Trends in Complication Rates Following Ankle Arthrodesis and Total Ankle Replacement

SLR - December 2016 - James Foster

Reference: Stavrakis Al, SooHoo NF. Trends in Complication Rates Following Ankle Arthrodesis and Total Ankle Replacement. J Bone Joint Surg Am. 2016 Sept 7;98(17):1453-8.

Scientific Literature Review

Reviewed By: James Foster, DPM
Residency Program: Grant Medical Center

Podiatric Relevance: Ankle arthritis results in substantial pain, disability, and diminished quality of life to the podiatric patient. Once conservative treatment fails, surgical intervention is often necessary. This historically has been treated with primary arthrodesis of the ankle joint, however concern for reoperation including increased risk of developing arthritis in adjacent joints, and multiple revisions has increased interest in total ankle replacement. Total ankle replacement allows the patient to maintain some ankle joint range of motion, potentially decreasing risk of arthritis in adjacent joints, but long-term outcomes comparing these two surgical options is limited. The purpose of this study was to demonstrate increasing utilization and lower complication rates for total ankle replacement using previously published cases from 1995-2004, compared to new data and cases from 2005-2010.

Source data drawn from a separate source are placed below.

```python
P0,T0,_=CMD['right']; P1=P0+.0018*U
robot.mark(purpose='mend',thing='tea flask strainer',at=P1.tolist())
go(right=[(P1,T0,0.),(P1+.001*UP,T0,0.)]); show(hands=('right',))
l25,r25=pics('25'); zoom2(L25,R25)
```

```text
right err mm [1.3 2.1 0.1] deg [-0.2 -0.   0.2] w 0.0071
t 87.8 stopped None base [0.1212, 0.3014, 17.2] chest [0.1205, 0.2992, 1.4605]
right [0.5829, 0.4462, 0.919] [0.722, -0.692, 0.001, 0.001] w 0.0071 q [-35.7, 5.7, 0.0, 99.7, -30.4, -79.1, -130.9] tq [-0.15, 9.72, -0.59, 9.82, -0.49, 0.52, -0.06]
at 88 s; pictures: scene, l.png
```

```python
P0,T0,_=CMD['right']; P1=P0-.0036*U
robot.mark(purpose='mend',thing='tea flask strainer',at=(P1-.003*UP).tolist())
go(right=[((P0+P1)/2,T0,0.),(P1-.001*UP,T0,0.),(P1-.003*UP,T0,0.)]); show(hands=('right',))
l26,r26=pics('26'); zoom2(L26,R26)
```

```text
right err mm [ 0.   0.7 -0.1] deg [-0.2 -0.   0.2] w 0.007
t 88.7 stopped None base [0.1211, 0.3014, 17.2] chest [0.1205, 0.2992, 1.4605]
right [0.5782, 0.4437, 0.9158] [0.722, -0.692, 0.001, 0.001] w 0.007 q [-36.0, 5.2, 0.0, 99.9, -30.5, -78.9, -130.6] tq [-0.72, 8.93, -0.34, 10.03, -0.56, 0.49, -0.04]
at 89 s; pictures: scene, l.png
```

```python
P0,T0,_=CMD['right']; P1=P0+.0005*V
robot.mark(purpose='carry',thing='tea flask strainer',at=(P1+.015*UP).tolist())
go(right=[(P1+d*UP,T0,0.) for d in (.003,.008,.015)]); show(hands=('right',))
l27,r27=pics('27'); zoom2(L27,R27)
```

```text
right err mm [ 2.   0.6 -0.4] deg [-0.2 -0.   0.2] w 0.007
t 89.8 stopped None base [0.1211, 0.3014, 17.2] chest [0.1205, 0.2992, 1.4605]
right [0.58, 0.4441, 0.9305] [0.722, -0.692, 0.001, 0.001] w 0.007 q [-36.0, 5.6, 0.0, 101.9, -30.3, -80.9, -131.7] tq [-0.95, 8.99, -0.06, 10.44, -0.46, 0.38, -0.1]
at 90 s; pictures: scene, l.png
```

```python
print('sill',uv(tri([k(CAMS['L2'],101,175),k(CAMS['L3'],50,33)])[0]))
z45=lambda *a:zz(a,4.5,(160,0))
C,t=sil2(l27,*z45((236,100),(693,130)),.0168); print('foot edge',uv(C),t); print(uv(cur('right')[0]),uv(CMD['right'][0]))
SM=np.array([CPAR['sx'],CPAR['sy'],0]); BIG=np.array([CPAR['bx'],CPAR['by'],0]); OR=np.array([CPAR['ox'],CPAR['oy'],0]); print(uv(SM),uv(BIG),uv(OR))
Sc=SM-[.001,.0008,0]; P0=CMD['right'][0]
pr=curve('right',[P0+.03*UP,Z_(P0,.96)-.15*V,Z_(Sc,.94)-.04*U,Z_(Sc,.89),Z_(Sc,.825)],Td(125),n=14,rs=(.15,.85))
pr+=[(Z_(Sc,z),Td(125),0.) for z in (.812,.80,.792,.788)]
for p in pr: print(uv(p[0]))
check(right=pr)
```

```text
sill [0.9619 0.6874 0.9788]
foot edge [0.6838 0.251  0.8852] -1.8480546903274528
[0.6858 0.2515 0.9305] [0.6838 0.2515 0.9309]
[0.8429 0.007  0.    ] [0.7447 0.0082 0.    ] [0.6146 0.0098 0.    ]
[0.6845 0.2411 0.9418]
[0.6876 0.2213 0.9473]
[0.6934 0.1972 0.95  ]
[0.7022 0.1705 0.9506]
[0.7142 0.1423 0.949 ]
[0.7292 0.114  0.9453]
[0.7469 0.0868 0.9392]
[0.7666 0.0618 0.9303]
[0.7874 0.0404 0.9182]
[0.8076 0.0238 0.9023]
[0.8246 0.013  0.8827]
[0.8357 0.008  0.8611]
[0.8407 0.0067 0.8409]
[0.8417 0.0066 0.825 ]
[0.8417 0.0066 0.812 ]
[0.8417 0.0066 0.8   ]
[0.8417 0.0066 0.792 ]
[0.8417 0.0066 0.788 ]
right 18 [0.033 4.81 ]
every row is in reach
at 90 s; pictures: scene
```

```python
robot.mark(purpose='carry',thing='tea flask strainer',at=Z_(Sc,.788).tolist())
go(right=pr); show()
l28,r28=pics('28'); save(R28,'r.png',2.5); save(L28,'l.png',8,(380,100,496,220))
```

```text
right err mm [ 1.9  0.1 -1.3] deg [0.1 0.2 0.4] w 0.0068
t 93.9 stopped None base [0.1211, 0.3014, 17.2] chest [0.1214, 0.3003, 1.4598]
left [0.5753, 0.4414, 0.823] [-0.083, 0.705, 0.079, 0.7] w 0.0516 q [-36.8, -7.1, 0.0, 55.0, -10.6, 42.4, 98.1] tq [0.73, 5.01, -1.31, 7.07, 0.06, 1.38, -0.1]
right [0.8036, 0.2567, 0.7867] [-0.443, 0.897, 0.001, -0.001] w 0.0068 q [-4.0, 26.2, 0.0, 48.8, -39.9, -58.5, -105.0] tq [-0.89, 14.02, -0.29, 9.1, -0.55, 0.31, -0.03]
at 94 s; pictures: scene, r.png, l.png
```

Methods: This study was a retrospective review assessing short and long term outcomes of all patients who underwent either primary ankle arthrodesis or ankle replacement during the 16-year observation period (1995-2010) in the state of California using ICD-9-CM codes from the California Office of Statewide Health Planning and Development (OSHPD) discharge database. Short-term outcomes studied included acute myocardial infarction, pneumonia, sepsis, pulmonary embolism, mechanical complications, surgical site bleeding, peri-prosthetic infection, and wound infection. Long-term outcomes evaluated were overall rate of revision surgery, adjacent joint procedures, total knee replacement, and below-the-knee amputation.

Results: A total of 8,491 patients (86.90%) underwent ankle arthrodesis, and 1,280 (13.10%) underwent total ankle replacement during the 16-year observation period. There was a peak in annual volume of ankle arthrodesis procedures in 2006, followed by a decline in the total number of these cases, which was complemented by an increase in volume of total ankle replacement. Short-term complication results showed decreased rate of readmission and peri-prosthetic joint infection/wound infection for total ankle replacement when compared to ankle arthrodesis. There was no difference in the rate of acute MI, pneumonia, sepsis, pulmonary embolism, mechanical complications, surgical-site bleeding, or death. Long-term complications showed patients with total ankle replacement were at lower risk of requiring subsequent subtalar arthrodesis, requiring ankle arthrodesis as a salvage procedure, or requiring below-knee amputation. The total ankle replacement group was at a higher risk of undergoing revision ankle procedures. There was no difference between the two groups in regards to subsequent triple arthrodesis, tarsometatarsal arthrodesis, or total knee replacement.

Conclusions: Based on this retrospective study, the previous findings from 1995-2004 which included association with increased risk of device related infection, as well as major revision surgery when compared to ankle arthrodesis was no longer the case, suggesting risks associated with total ankle replacement have decreased over time. The risk of subtalar arthrodesis following total ankle replacement remains lower than ankle arthrodesis over the long term, which may be due to the fact that maintaining some ankle joint range of motion may have the advantage of preventing adjacent joint arthritis. However, one of the key weaknesses in this observational study design was selection bias between the groups. There’s no preoperative information of severity of arthritis or other factors that may complicate surgery, and there’s no information on functional outcomes. Ankle arthrodesis may be recommended more often to patients with higher degrees of medical comorbidity, increasing complication risk. Another weakness was the difference in length of observational period for patients depending on their procedure date. Mean follow-up was 6.6 years with a standard deviation of 4.6 years, but the bottom 25% of those cases had an observation period of 2.7 years or less, which likely had an impact on long-term complication rates. Despite the short-comings this study, the new data does suggest there is no longer the same risk of short-term complication after total ankle replacement, and should be considered a safe alternative to ankle arthrodesis. Maintaining some ankle joint range of motion may slow the progression of adjacent joint breakdown, and should be considered on a case to case basis.